While the polling explains Starmer’s ambivalence, the costs of scrapping the cap are comparatively small. A quarter of a million children would be removed from relative poverty at a cost of £1.3 billion. For context, Britain gave Ukraine £2.3 billion in weapons last year.

Yet rather than encouraging families, Britain often feels like a society geared towards stopping them, and the data confirms just how hard things are for would-be parents. According to the OECD, the UK has the most expensive childcare of any developed country, with families spending almost a third of their wages on it. 

Then there’s the extortionate cost of housing, which has risen twice as fast as wages since 1997. Consequently, those in their late 30s and early 40s are now three times more likely to rent than two decades ago; the lucky few who do get on the property ladder are set to experience a sustained period of high interest rates. 

They should count themselves lucky, though. The prospect of a no-fault eviction, which the Government intends to scrap this year, leaves renting parents in a permanent state of anxiety. Receiving two months’ notice to move with several children is bad enough: imagine having to then re-register with GPs, dentists and, in some cases, schools. 

Given the various disincentives to have children — from childcare to housing and the cost of food — why shouldn’t the Government step up where it can? That is presumably what powered Jeremy Hunt’s surprise announcement in March of a major expansion to free childcare. Similarly, Labour says it wants to build a country where “families come first” and where “Britain is the best place in the world to grow up”. Quite how that fits with discriminating against larger families in the benefits system is unclear. 

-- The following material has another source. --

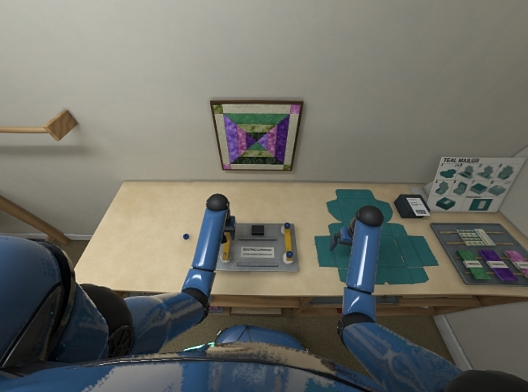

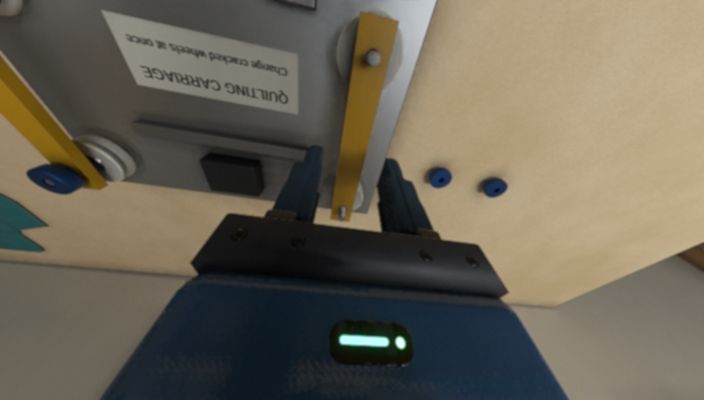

A common response is that more generous benefits only encourage “scroungers”. This is despite the fact that labour participation rates are high and most people claiming benefits are in a household that works. Some of those shouting loudest today — and in the process stigmatising larger families — will no doubt be the ones arguing to subsidise kids a decade from now. For the political Right this is an especially pressing issue. After all, a Britain with significantly lower migration would very soon start to shrink.

Should we care? Would a falling population really be so bad? Alongside Britain’s already low birth rate of 1.7 children, we have an ageing population. The number of over-65s will increase by 40% between 2016 and 2036, while those over 80 will double. Already, the country’s leading cause of death is dementia. The economic and social costs of all this will be huge.

As the population grows older and the nation requires a massive expansion in elderly care, the labour force will comparatively shrink — with the ratio of working age people to each pensioner falling from four to three. The result? Permanently lower growth, higher inflation and higher borrowing. Meanwhile, the taxpayer will struggle to meet the obligations of pensions as well as elderly care. 

If Britons want a greying nation to function in old age, they will have to accept at least some immigration. Even more than that, they’ll need to embrace greater state support for families. Discriminating against larger ones in the benefits system should be the first thing to go. Someone should tell Keir Starmer.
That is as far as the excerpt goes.